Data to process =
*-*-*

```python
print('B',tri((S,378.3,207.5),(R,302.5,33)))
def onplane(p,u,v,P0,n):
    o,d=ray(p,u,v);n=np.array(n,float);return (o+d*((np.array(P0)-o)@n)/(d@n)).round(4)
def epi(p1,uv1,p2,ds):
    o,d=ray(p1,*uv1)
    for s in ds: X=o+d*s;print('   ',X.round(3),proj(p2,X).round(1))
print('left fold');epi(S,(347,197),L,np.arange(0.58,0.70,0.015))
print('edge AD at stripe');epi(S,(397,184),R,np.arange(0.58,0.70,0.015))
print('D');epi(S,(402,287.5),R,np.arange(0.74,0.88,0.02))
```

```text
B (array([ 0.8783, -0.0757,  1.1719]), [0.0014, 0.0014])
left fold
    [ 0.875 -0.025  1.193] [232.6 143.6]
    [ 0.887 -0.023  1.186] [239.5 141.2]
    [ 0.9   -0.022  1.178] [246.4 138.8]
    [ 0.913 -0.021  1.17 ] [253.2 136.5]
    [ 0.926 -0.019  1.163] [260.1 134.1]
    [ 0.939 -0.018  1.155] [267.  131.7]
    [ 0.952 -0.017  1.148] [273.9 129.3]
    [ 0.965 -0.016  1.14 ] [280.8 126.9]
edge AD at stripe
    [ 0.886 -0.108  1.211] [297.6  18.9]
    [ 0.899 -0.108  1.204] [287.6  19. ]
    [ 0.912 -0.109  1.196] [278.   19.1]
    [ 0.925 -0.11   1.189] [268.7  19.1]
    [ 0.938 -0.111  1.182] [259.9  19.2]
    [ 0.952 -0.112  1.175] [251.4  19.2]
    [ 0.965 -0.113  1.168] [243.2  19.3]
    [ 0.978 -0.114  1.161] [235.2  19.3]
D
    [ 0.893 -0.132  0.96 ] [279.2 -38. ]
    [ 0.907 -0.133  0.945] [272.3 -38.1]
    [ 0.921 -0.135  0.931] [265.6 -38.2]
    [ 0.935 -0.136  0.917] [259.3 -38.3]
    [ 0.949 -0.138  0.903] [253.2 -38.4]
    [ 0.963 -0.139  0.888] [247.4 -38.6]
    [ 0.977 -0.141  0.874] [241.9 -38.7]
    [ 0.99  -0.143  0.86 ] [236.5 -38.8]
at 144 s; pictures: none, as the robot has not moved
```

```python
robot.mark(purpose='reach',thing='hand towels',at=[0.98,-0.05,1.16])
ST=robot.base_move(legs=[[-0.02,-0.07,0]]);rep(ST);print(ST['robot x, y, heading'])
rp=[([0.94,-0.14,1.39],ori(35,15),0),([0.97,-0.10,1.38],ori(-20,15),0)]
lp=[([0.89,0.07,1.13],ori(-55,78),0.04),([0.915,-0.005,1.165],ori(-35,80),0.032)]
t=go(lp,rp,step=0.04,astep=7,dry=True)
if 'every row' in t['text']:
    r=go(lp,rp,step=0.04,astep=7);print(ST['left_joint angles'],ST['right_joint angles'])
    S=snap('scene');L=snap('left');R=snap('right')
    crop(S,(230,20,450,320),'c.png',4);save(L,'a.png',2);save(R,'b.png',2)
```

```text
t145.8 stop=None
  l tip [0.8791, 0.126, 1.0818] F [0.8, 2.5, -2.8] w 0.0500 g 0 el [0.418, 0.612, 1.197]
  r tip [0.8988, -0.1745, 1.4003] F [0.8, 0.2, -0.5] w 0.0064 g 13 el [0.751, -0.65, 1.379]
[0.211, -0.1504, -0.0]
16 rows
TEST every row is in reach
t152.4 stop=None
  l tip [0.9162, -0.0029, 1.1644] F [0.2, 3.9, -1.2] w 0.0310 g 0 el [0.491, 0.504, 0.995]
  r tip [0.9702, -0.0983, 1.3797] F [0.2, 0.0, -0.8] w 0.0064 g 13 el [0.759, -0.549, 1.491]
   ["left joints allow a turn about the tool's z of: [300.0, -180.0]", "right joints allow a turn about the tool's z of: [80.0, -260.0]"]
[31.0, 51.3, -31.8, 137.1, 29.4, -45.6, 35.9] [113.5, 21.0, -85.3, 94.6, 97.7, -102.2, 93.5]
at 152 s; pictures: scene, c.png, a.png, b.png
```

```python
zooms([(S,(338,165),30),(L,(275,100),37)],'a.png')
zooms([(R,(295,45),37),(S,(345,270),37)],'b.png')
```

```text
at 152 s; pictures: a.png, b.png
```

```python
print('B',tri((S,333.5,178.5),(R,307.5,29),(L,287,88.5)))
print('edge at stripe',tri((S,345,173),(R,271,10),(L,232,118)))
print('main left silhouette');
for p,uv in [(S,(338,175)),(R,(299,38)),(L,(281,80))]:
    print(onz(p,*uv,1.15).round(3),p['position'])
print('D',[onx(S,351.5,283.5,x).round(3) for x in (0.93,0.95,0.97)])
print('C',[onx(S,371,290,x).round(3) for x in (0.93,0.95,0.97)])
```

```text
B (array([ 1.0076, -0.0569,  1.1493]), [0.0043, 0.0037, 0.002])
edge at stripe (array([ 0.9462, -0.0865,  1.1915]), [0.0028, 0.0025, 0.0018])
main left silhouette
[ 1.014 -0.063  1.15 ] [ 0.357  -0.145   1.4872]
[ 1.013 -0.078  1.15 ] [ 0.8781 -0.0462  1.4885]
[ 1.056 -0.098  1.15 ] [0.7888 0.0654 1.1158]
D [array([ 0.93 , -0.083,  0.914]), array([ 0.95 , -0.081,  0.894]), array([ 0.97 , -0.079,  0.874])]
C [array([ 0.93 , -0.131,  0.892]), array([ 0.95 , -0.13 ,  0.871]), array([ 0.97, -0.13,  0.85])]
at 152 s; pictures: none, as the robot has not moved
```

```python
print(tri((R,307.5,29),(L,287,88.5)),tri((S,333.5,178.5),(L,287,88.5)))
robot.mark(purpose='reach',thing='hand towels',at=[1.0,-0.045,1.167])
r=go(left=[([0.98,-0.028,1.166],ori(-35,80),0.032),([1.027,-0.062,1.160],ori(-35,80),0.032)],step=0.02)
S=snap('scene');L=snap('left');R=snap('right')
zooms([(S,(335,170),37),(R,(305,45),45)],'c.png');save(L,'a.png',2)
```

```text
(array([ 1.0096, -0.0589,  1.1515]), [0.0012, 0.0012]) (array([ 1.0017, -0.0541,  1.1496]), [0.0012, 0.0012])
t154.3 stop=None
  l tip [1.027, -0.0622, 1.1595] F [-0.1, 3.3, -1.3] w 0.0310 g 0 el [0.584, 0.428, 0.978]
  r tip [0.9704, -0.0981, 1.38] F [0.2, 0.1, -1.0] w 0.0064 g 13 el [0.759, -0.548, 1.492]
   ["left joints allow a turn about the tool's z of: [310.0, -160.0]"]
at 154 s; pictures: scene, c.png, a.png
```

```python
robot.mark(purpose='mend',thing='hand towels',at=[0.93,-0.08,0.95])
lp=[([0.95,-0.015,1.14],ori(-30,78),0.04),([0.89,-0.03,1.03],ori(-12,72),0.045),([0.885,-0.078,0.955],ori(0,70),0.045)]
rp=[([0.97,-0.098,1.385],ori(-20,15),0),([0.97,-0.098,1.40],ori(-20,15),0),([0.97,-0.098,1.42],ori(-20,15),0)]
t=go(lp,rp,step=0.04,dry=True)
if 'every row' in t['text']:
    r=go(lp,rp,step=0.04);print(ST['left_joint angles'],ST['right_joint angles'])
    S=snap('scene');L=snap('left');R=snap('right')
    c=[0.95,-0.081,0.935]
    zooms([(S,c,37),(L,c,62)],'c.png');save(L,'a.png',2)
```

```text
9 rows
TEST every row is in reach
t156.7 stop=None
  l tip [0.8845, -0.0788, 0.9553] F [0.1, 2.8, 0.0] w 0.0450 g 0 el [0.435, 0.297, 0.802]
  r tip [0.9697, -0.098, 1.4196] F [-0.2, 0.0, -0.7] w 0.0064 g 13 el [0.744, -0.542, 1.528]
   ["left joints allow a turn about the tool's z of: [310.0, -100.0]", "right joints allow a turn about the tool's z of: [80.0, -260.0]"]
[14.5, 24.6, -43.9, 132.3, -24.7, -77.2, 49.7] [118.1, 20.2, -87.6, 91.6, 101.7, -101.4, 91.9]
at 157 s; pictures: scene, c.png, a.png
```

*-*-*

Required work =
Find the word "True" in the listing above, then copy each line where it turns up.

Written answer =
t=go(lp,rp,step=0.04,astep=7,dry=True)
t=go(lp,rp,step=0.04,dry=True)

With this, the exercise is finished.